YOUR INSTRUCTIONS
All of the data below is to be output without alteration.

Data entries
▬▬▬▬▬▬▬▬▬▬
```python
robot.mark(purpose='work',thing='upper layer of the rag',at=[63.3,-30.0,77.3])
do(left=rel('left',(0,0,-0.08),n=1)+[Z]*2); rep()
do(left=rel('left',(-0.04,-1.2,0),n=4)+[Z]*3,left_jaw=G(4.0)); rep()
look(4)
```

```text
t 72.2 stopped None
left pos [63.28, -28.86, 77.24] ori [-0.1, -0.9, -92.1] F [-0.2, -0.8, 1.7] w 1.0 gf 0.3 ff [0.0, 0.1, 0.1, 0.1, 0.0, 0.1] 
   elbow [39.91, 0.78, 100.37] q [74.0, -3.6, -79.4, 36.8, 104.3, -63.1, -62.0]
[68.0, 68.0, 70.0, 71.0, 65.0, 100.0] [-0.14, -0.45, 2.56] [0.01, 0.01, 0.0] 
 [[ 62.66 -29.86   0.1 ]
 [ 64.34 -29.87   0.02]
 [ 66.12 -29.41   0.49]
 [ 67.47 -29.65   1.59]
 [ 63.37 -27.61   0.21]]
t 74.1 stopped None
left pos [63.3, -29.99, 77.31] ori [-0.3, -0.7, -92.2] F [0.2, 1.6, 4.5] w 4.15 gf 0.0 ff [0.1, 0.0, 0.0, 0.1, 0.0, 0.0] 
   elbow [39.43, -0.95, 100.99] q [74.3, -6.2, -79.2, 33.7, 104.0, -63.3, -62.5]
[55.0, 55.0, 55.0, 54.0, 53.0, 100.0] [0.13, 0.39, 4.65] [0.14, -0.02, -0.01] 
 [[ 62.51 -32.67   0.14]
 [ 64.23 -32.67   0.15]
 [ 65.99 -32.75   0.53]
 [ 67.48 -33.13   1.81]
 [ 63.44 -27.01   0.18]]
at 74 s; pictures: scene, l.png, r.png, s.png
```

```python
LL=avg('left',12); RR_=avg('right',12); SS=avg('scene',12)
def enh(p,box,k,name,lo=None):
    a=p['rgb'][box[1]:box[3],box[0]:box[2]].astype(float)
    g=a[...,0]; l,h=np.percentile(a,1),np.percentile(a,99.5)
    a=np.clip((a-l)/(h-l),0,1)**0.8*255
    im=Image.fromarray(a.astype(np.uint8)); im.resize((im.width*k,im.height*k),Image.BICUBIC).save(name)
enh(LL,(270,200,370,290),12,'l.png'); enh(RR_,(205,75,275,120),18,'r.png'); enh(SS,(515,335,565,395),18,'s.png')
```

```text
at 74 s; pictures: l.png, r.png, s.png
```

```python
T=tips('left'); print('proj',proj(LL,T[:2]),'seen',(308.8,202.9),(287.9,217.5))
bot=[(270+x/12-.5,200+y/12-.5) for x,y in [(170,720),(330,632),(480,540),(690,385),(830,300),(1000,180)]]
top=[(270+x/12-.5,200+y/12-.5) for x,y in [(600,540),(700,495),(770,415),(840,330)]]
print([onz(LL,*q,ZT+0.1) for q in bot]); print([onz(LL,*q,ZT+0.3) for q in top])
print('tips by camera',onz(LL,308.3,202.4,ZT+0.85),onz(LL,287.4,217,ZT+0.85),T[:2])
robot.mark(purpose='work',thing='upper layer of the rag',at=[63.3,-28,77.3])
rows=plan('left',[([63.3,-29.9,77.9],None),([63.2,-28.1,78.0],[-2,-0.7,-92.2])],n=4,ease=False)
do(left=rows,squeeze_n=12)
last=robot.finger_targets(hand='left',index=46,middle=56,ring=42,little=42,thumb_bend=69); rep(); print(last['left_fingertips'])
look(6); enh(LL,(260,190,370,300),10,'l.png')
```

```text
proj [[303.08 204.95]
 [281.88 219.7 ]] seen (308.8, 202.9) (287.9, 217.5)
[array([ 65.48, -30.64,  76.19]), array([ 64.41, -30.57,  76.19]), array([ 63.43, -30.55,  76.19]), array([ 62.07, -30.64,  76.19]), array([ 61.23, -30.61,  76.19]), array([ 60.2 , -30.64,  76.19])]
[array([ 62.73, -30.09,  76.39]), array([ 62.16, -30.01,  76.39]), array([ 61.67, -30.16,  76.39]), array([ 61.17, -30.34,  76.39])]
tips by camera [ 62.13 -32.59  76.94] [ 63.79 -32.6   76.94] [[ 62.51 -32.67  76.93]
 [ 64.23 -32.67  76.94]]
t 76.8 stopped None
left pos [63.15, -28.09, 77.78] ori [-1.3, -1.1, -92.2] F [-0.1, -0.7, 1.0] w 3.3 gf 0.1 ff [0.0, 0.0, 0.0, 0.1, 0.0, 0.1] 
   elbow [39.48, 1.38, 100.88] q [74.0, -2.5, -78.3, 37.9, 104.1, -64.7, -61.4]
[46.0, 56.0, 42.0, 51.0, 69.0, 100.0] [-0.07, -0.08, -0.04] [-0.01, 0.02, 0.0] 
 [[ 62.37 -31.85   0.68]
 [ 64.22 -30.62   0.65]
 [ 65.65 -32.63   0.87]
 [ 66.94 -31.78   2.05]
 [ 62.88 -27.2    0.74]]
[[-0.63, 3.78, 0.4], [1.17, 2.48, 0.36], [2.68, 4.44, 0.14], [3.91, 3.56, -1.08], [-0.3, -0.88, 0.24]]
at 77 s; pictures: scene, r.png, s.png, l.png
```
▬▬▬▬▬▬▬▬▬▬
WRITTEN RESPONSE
```python
robot.mark(purpose='work',thing='upper layer of the rag',at=[63.3,-30.0,77.3])
do(left=rel('left',(0,0,-0.08),n=1)+[Z]*2); rep()
do(left=rel('left',(-0.04,-1.2,0),n=4)+[Z]*3,left_jaw=G(4.0)); rep()
look(4)
```

```text
t 72.2 stopped None
left pos [63.28, -28.86, 77.24] ori [-0.1, -0.9, -92.1] F [-0.2, -0.8, 1.7] w 1.0 gf 0.3 ff [0.0, 0.1, 0.1, 0.1, 0.0, 0.1] 
   elbow [39.91, 0.78, 100.37] q [74.0, -3.6, -79.4, 36.8, 104.3, -63.1, -62.0]
[68.0, 68.0, 70.0, 71.0, 65.0, 100.0] [-0.14, -0.45, 2.56] [0.01, 0.01, 0.0] 
 [[ 62.66 -29.86   0.1 ]
 [ 64.34 -29.87   0.02]
 [ 66.12 -29.41   0.49]
 [ 67.47 -29.65   1.59]
 [ 63.37 -27.61   0.21]]
t 74.1 stopped None
left pos [63.3, -29.99, 77.31] ori [-0.3, -0.7, -92.2] F [0.2, 1.6, 4.5] w 4.15 gf 0.0 ff [0.1, 0.0, 0.0, 0.1, 0.0, 0.0] 
   elbow [39.43, -0.95, 100.99] q [74.3, -6.2, -79.2, 33.7, 104.0, -63.3, -62.5]
[55.0, 55.0, 55.0, 54.0, 53.0, 100.0] [0.13, 0.39, 4.65] [0.14, -0.02, -0.01] 
 [[ 62.51 -32.67   0.14]
 [ 64.23 -32.67   0.15]
 [ 65.99 -32.75   0.53]
 [ 67.48 -33.13   1.81]
 [ 63.44 -27.01   0.18]]
at 74 s; pictures: scene, l.png, r.png, s.png
```

```python
LL=avg('left',12); RR_=avg('right',12); SS=avg('scene',12)
def enh(p,box,k,name,lo=None):
    a=p['rgb'][box[1]:box[3],box[0]:box[2]].astype(float)
    g=a[...,0]; l,h=np.percentile(a,1),np.percentile(a,99.5)
    a=np.clip((a-l)/(h-l),0,1)**0.8*255
    im=Image.fromarray(a.astype(np.uint8)); im.resize((im.width*k,im.height*k),Image.BICUBIC).save(name)
enh(LL,(270,200,370,290),12,'l.png'); enh(RR_,(205,75,275,120),18,'r.png'); enh(SS,(515,335,565,395),18,'s.png')
```

```text
at 74 s; pictures: l.png, r.png, s.png
```

```python
T=tips('left'); print('proj',proj(LL,T[:2]),'seen',(308.8,202.9),(287.9,217.5))
bot=[(270+x/12-.5,200+y/12-.5) for x,y in [(170,720),(330,632),(480,540),(690,385),(830,300),(1000,180)]]
top=[(270+x/12-.5,200+y/12-.5) for x,y in [(600,540),(700,495),(770,415),(840,330)]]
print([onz(LL,*q,ZT+0.1) for q in bot]); print([onz(LL,*q,ZT+0.3) for q in top])
print('tips by camera',onz(LL,308.3,202.4,ZT+0.85),onz(LL,287.4,217,ZT+0.85),T[:2])
robot.mark(purpose='work',thing='upper layer of the rag',at=[63.3,-28,77.3])
rows=plan('left',[([63.3,-29.9,77.9],None),([63.2,-28.1,78.0],[-2,-0.7,-92.2])],n=4,ease=False)
do(left=rows,squeeze_n=12)
last=robot.finger_targets(hand='left',index=46,middle=56,ring=42,little=42,thumb_bend=69); rep(); print(last['left_fingertips'])
look(6); enh(LL,(260,190,370,300),10,'l.png')
```

```text
proj [[303.08 204.95]
 [281.88 219.7 ]] seen (308.8, 202.9) (287.9, 217.5)
[array([ 65.48, -30.64,  76.19]), array([ 64.41, -30.57,  76.19]), array([ 63.43, -30.55,  76.19]), array([ 62.07, -30.64,  76.19]), array([ 61.23, -30.61,  76.19]), array([ 60.2 , -30.64,  76.19])]
[array([ 62.73, -30.09,  76.39]), array([ 62.16, -30.01,  76.39]), array([ 61.67, -30.16,  76.39]), array([ 61.17, -30.34,  76.39])]
tips by camera [ 62.13 -32.59  76.94] [ 63.79 -32.6   76.94] [[ 62.51 -32.67  76.93]
 [ 64.23 -32.67  76.94]]
t 76.8 stopped None
left pos [63.15, -28.09, 77.78] ori [-1.3, -1.1, -92.2] F [-0.1, -0.7, 1.0] w 3.3 gf 0.1 ff [0.0, 0.0, 0.0, 0.1, 0.0, 0.1] 
   elbow [39.48, 1.38, 100.88] q [74.0, -2.5, -78.3, 37.9, 104.1, -64.7, -61.4]
[46.0, 56.0, 42.0, 51.0, 69.0, 100.0] [-0.07, -0.08, -0.04] [-0.01, 0.02, 0.0] 
 [[ 62.37 -31.85   0.68]
 [ 64.22 -30.62   0.65]
 [ 65.65 -32.63   0.87]
 [ 66.94 -31.78   2.05]
 [ 62.88 -27.2    0.74]]
[[-0.63, 3.78, 0.4], [1.17, 2.48, 0.36], [2.68, 4.44, 0.14], [3.91, 3.56, -1.08], [-0.3, -0.88, 0.24]]
at 77 s; pictures: scene, r.png, s.png, l.png
```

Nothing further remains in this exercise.